È vero. Dalla crisi del 2007 al 2019, il Nord non è riuscito a trainare il Sud. Ritengo sia dunque legittimo denunciare la défaillance della locomotiva italiana. Ma il Sud, da solo, potrebbe forse fare meglio? Io dico di no. E se è così, come possiamo noi meridionali rimanere freddi e distaccati rispetto al dramma di Milano e di tutta l’area che va dal Po alle Alpi? Succede invece questo. Nessuno nega che per effetto della pandemia il Pil si ridurrà lì molto più che dalle nostre parti. Ma ciò nonostante, anche in quest’occasione, molti meridionali continuano a rivendicare l’esclusiva dell’emergenza. Quasi per diritto naturale. Ieri ho letto e riletto un’intervista al “manifesto” di Adriano Giannola, il presidente della Svimez.

Il passaggio che più mi ha colpito è il seguente. “Qual è il messaggio che viene, subliminale, da grandi intellettuali e accademici? Che occorre aiutare il Nord, la parte che ha subito un dramma umano pesantissimo. Ma l’impatto umano non c’entra con quello economico”. Cosa vuol dire? Il ragionamento di Giannola mal si adatta a una sintesi semplicistica. Tuttavia, ruota intorno a un concetto facile da cogliere: in tutti questi anni – dice il presidente della Svimez – l’Italia non ha fatto altro che sussidiare “il Nord che ha ucciso il Sud”. Per cui, è vero che il Nord ora soffre più del Sud, ed è vero che lì si sta vivendo un dramma pesantissimo, ma pazienza. E guai a dirottare altrove somme destinate al Mezzogiorno, come si è cercato di fare anche di recente con la proposta di congelare la clausola del 34% degli investimenti in conto capitale. Chiaro? Chiarissimo.

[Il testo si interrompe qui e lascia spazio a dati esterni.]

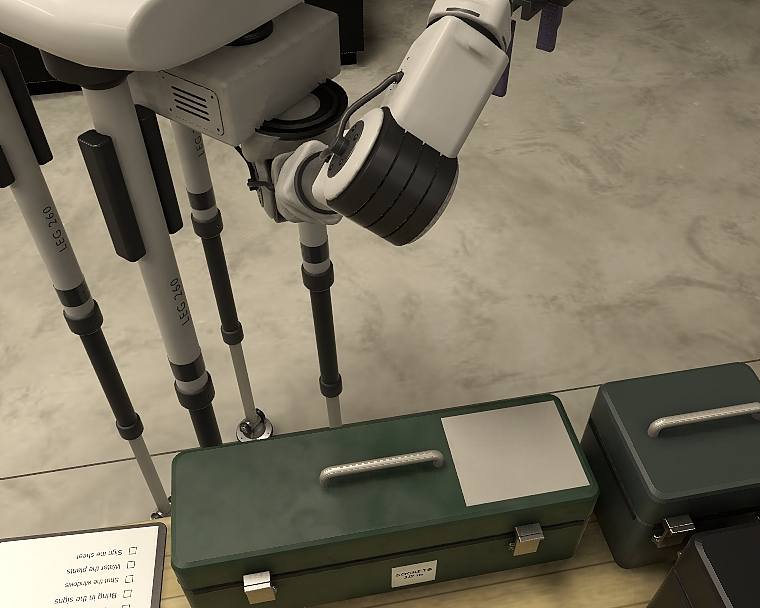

Tuttavia, visto che quella proposta non è stata avanzata da un governatore leghista o da un politico del Nord, ma – come correttamente ricorda Giannola – da un organismo governativo di cui ha la responsabilità politica un sottosegretario del M5s eletto a Taranto, tale Mario Turco, non sarebbe il caso, una volta tanto, di affrontare la questione a prescindere da un’ottica puramente contabile? Non c’è e non ci appartiene, forse, una dimensione del meridionalismo che tocca anche temi ugualmente decisivi, come l’organizzazione dello Stato e la semplificazione della decisione politica? Eppure, si parla solo e sempre di questa benedetta clausola del 34%, tra l’altro attribuendone solitamente e furbescamente la paternità al nemico “nordista”, e mai di altro.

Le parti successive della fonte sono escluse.